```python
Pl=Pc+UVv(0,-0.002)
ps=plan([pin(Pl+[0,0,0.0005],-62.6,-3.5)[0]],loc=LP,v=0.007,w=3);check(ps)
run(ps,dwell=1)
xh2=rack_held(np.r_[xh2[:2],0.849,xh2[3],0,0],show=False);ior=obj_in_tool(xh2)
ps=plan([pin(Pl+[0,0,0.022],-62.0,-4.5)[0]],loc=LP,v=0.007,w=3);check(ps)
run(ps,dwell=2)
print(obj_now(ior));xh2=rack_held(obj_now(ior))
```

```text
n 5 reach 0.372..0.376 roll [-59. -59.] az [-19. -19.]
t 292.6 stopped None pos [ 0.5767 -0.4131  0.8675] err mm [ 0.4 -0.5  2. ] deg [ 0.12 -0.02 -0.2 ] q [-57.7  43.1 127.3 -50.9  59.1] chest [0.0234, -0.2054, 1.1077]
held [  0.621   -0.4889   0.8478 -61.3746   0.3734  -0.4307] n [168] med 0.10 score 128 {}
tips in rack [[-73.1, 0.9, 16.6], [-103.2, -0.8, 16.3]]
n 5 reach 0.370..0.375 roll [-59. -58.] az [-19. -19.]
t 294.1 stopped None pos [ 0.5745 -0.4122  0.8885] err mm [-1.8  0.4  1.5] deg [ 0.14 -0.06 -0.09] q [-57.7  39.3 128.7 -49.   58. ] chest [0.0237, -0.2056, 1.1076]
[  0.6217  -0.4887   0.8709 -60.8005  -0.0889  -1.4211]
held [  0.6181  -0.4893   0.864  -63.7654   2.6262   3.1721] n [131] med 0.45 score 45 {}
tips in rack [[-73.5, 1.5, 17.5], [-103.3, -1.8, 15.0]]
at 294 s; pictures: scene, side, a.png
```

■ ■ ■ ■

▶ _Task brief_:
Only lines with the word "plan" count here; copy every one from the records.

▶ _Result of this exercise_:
ps=plan([pin(Pl+[0,0,0.0005],-62.6,-3.5)[0]],loc=LP,v=0.007,w=3);check(ps)
ps=plan([pin(Pl+[0,0,0.022],-62.0,-4.5)[0]],loc=LP,v=0.007,w=3);check(ps)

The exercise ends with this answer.